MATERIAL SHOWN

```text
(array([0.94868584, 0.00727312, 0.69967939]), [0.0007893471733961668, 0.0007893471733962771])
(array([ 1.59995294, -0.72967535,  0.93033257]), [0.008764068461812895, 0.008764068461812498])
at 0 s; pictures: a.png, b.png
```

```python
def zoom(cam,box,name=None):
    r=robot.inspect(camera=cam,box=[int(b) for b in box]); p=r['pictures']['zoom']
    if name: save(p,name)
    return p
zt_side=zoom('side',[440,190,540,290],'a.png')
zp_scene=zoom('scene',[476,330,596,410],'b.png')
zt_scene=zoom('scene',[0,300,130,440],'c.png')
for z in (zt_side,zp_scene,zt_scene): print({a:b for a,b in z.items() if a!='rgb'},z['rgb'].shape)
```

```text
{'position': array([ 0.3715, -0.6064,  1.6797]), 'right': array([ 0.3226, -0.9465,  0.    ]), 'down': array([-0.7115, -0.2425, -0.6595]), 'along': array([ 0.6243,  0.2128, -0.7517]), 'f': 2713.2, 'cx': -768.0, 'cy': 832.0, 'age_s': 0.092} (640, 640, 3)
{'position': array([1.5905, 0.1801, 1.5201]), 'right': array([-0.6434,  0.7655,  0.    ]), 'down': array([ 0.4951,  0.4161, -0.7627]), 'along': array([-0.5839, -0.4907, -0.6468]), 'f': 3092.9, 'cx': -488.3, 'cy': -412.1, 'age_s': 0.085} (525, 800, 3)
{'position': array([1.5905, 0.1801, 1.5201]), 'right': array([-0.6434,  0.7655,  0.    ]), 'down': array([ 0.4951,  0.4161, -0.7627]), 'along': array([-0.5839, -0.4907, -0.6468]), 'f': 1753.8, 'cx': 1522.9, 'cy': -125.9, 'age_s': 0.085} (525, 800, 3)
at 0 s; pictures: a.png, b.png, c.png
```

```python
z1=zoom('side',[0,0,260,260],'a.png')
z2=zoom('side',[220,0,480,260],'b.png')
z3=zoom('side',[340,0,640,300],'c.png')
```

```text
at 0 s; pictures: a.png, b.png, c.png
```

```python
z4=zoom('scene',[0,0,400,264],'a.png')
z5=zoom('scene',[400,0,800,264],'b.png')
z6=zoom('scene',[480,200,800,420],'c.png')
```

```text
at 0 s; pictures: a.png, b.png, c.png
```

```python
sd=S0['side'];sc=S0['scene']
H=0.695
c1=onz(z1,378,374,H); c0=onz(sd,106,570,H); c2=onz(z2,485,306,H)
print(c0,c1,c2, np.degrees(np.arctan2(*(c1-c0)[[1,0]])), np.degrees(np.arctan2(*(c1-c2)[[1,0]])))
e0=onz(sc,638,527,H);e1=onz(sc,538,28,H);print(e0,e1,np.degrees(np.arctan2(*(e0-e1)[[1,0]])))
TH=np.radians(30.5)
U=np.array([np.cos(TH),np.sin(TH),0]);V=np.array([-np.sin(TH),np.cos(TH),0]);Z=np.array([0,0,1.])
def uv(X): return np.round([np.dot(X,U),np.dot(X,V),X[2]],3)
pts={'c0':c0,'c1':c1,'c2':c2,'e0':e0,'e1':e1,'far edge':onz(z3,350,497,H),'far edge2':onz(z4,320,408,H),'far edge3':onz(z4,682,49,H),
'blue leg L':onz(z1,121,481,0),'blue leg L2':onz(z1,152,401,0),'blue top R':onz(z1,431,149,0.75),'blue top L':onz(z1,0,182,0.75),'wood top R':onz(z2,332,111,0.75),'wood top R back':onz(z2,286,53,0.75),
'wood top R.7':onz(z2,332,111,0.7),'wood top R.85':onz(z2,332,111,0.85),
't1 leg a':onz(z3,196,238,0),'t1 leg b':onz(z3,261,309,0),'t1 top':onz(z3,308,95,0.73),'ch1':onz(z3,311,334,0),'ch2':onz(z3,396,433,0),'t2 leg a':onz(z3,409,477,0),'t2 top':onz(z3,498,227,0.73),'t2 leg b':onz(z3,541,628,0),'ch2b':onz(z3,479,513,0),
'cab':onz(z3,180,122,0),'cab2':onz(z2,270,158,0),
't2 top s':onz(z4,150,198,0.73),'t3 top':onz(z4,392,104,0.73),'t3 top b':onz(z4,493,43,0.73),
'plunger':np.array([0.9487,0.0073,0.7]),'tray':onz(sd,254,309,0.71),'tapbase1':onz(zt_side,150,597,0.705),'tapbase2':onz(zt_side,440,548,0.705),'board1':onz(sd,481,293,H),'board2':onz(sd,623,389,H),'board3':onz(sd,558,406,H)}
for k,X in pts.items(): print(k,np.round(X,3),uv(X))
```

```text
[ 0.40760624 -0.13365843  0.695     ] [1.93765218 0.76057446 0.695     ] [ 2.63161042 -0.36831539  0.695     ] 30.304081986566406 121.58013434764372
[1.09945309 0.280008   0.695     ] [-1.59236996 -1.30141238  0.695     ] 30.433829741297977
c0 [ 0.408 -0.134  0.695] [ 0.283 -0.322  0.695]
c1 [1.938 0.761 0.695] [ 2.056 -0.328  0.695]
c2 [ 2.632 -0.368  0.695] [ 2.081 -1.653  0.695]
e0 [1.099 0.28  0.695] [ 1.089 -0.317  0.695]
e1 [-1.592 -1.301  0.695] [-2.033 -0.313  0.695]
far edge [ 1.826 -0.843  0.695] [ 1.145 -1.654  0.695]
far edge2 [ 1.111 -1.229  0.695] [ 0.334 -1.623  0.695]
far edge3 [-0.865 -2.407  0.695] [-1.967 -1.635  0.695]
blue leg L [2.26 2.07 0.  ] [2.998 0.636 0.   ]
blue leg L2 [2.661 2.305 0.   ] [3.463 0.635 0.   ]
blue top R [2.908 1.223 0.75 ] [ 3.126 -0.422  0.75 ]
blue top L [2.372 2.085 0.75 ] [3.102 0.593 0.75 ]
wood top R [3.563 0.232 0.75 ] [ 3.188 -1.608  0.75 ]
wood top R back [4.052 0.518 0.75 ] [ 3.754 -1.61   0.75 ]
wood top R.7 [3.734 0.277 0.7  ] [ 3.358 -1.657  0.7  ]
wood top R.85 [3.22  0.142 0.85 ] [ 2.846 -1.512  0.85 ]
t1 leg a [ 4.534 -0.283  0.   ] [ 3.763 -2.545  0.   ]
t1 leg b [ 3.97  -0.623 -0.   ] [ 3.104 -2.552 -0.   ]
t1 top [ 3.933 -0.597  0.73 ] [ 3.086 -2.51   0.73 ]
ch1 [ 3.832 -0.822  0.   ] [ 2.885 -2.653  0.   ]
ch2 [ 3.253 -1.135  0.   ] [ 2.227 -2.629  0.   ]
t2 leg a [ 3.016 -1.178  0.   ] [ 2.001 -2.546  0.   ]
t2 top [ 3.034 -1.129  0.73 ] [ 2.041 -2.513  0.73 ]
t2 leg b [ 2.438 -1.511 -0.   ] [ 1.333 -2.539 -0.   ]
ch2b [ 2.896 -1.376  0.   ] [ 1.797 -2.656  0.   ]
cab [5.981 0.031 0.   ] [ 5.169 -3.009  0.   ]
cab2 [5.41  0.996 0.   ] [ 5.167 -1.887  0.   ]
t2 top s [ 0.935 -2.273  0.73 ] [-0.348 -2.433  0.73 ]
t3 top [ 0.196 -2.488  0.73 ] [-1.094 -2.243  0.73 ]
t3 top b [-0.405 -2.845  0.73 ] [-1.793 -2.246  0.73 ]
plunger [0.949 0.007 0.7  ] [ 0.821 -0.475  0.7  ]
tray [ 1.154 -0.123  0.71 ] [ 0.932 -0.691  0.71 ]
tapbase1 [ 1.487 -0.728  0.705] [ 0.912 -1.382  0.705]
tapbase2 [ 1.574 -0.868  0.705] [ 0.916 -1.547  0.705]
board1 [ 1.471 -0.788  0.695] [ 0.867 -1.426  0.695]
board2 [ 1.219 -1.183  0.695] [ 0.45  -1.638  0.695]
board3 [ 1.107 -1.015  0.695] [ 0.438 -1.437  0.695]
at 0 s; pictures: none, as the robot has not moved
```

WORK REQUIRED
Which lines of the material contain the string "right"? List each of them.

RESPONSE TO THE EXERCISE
{'position': array([ 0.3715, -0.6064,  1.6797]), 'right': array([ 0.3226, -0.9465,  0.    ]), 'down': array([-0.7115, -0.2425, -0.6595]), 'along': array([ 0.6243,  0.2128, -0.7517]), 'f': 2713.2, 'cx': -768.0, 'cy': 832.0, 'age_s': 0.092} (640, 640, 3)
{'position': array([1.5905, 0.1801, 1.5201]), 'right': array([-0.6434,  0.7655,  0.    ]), 'down': array([ 0.4951,  0.4161, -0.7627]), 'along': array([-0.5839, -0.4907, -0.6468]), 'f': 3092.9, 'cx': -488.3, 'cy': -412.1, 'age_s': 0.085} (525, 800, 3)
{'position': array([1.5905, 0.1801, 1.5201]), 'right': array([-0.6434,  0.7655,  0.    ]), 'down': array([ 0.4951,  0.4161, -0.7627]), 'along': array([-0.5839, -0.4907, -0.6468]), 'f': 1753.8, 'cx': 1522.9, 'cy': -125.9, 'age_s': 0.085} (525, 800, 3)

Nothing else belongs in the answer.